Das Chaos auf Schalke etwa, wo aus meiner Sicht in jüngster Zeit ohne Sinn und Verstand Trainer verpflichtet wurden, war hausgemacht
Philipp Kaß

Dabei ließen sich mittels Algorithmus, folgenschwere, kostspielige Fehlentscheidungen minimieren, so Kaß. „Das Chaos auf Schalke etwa, wo aus meiner Sicht in jüngster Zeit ohne Sinn und Verstand Trainer verpflichtet wurden, war hausgemacht. Auf ein wissenschaftlich fundiertes Ergebnis zurückzugreifen, wäre die bessere Variante gewesen und hätte Schalke eine Menge Geld und Ärger erspart.“

1. FC Köln und Steffen Baumgart passen gut zusammen

Dass der 1. FC Köln Steffen Baumgart als Cheftrainer verpflichtet hat, sei ein „glücklicher Griff“ gewesen. Der ehemalige Trainer des SC Paderborn 07 wäre laut „CoachPass Algorithmus“ auch der passende Kandidat für den Hamburger SV oder den FC Schalke 04. Eine weit überdurchschnittliche Passung unter allen Profifußball-Trainern wiesen Christian Streich (SC Freiburg), Frank Schmidt (1. FC Heidenheim) und, für einige überraschend, Julian Nagelsmann (FC Bayern München) auf.

In Zeiten zunehmender Kostensensibilität scheint Kaß den Nerv der Zeit getroffen zu haben. Mit weiteren drei Klubs aus der Bundesliga sei er im Austausch. Das Interesse an datenbasierten Entscheidungen nehme zu, meint Kaß.

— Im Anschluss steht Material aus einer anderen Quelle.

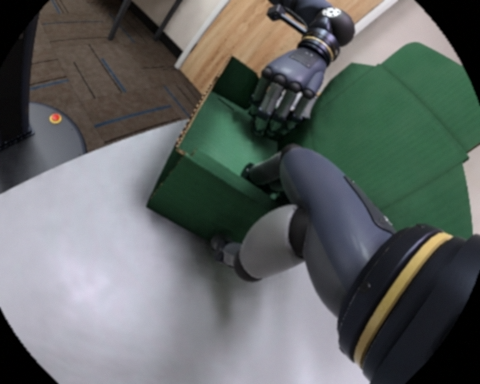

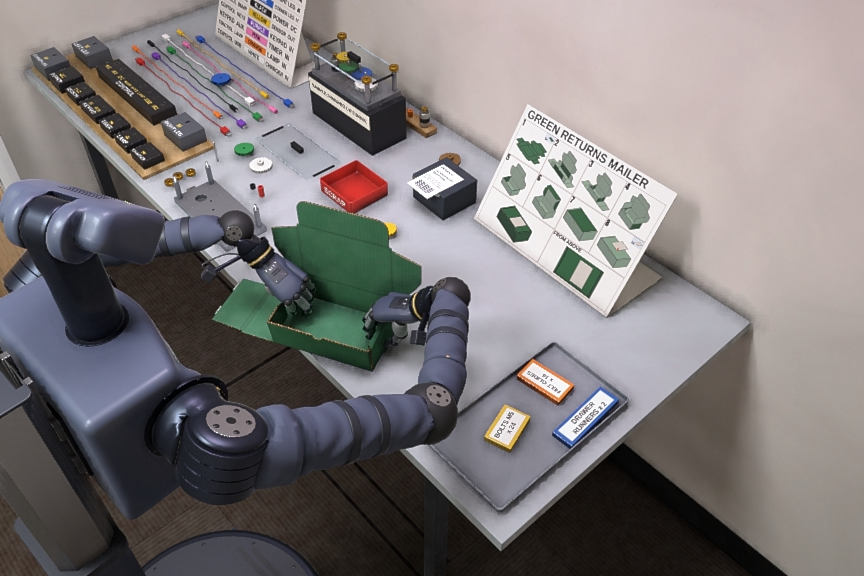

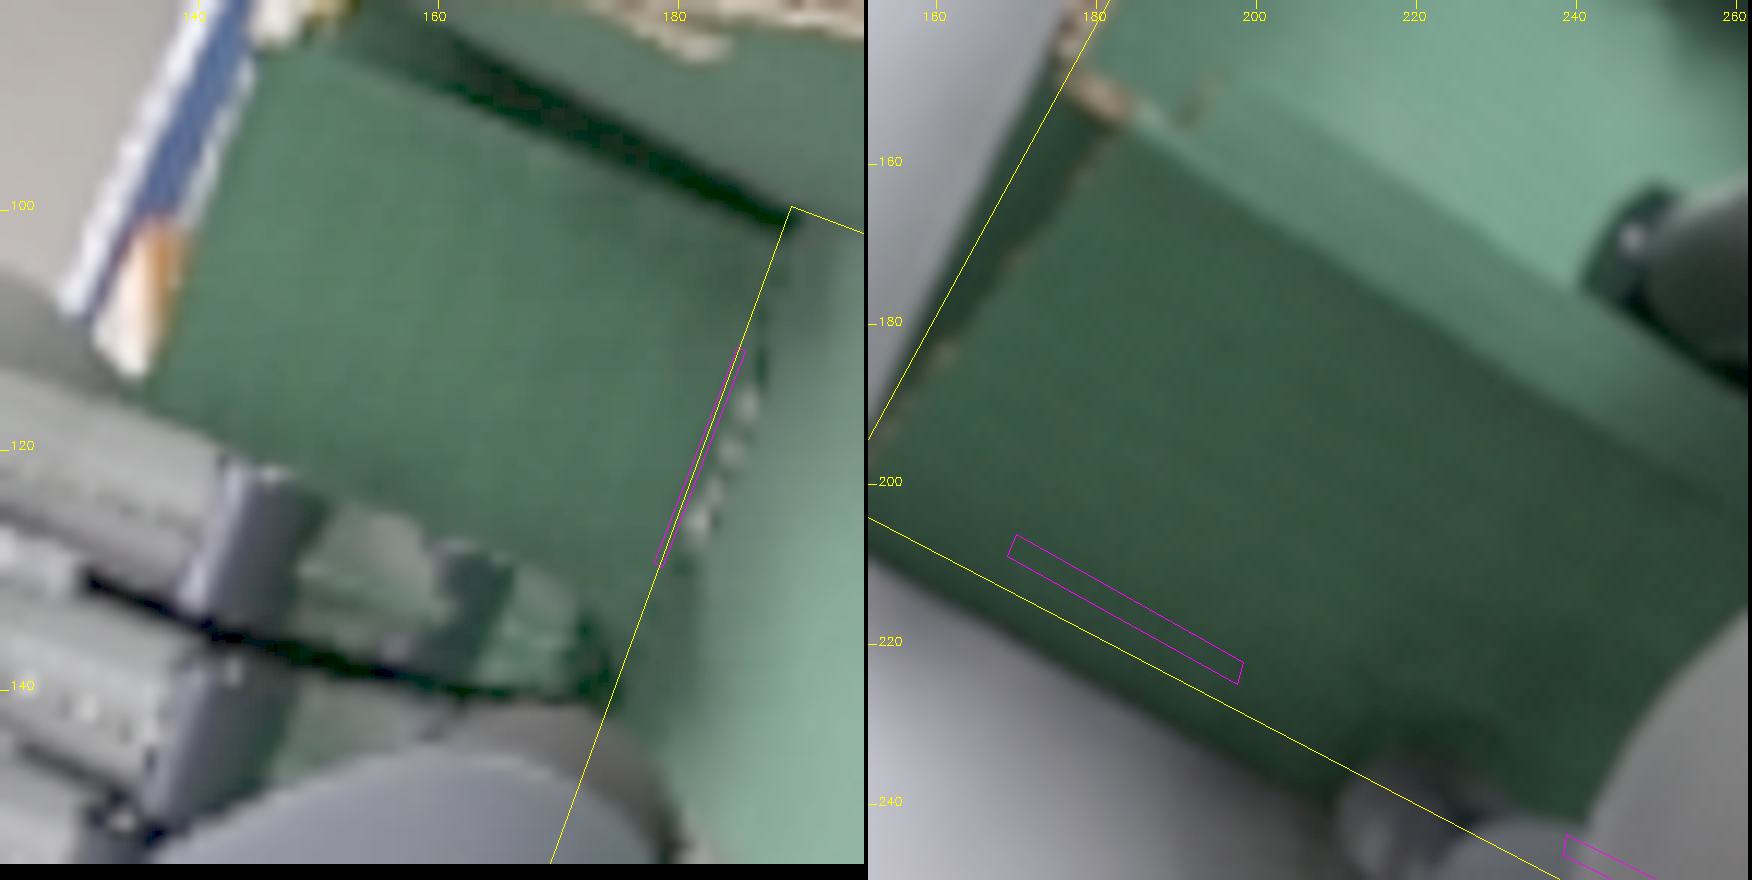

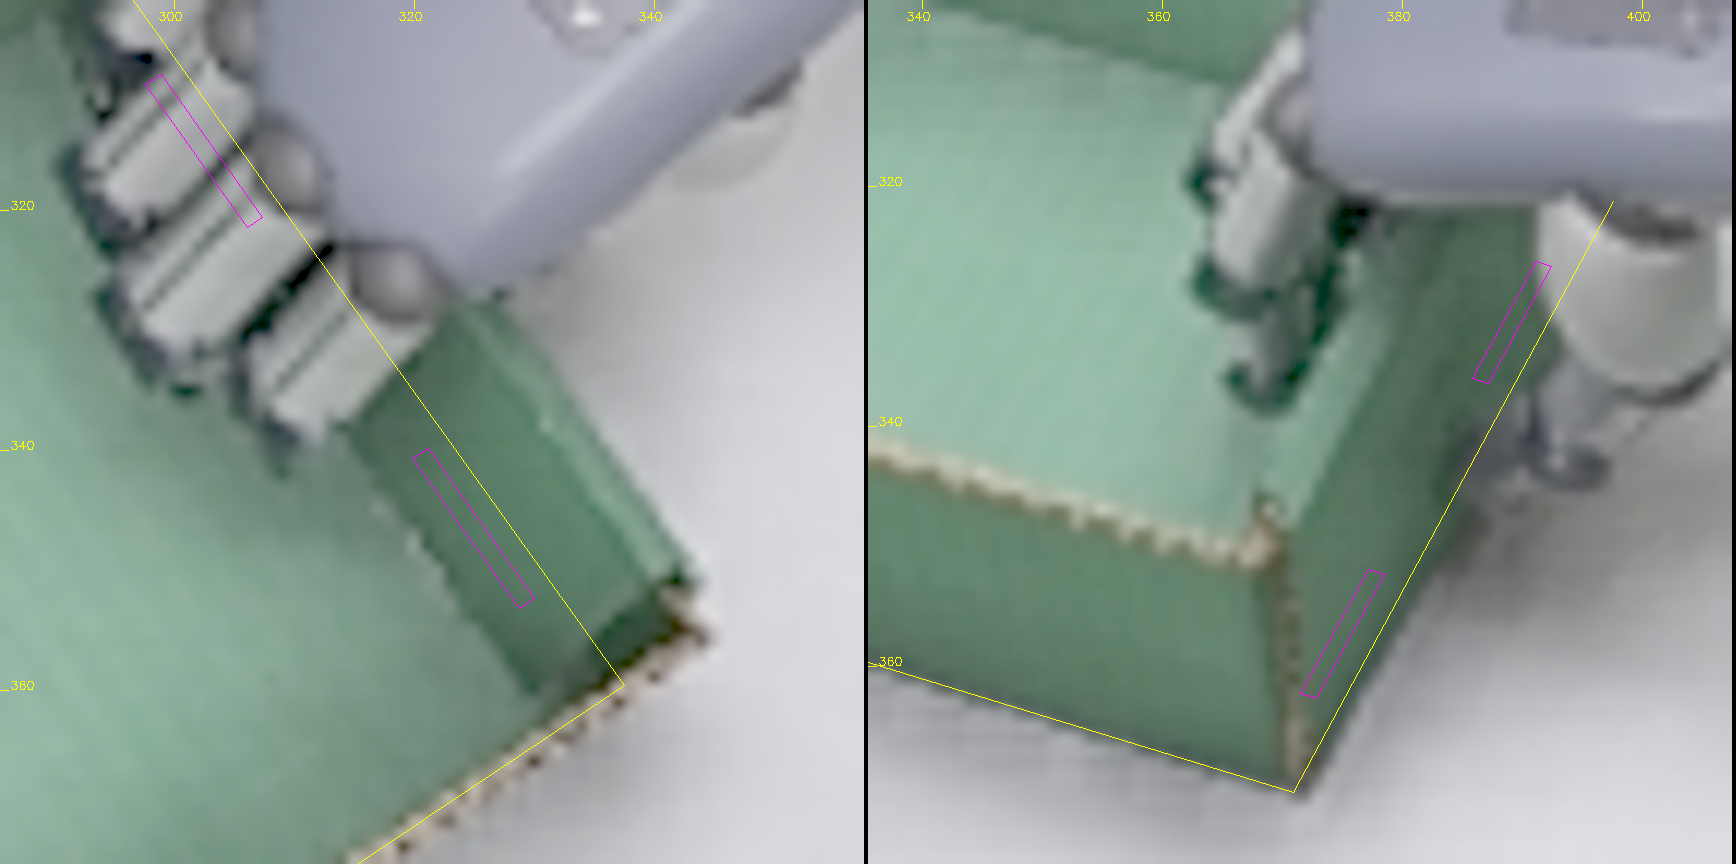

Detaillierte Angaben zum genauen Inhalt des Algorithmus‘ lassen sich dem Professor nicht entlocken. Er sei ein wissentlich validiertes Messinstrument, in dem viel Know-how stecke, das die Fehlerwahrscheinlichkeiten in der Bewertung und Verpflichtung eines Trainers erheblich reduziere.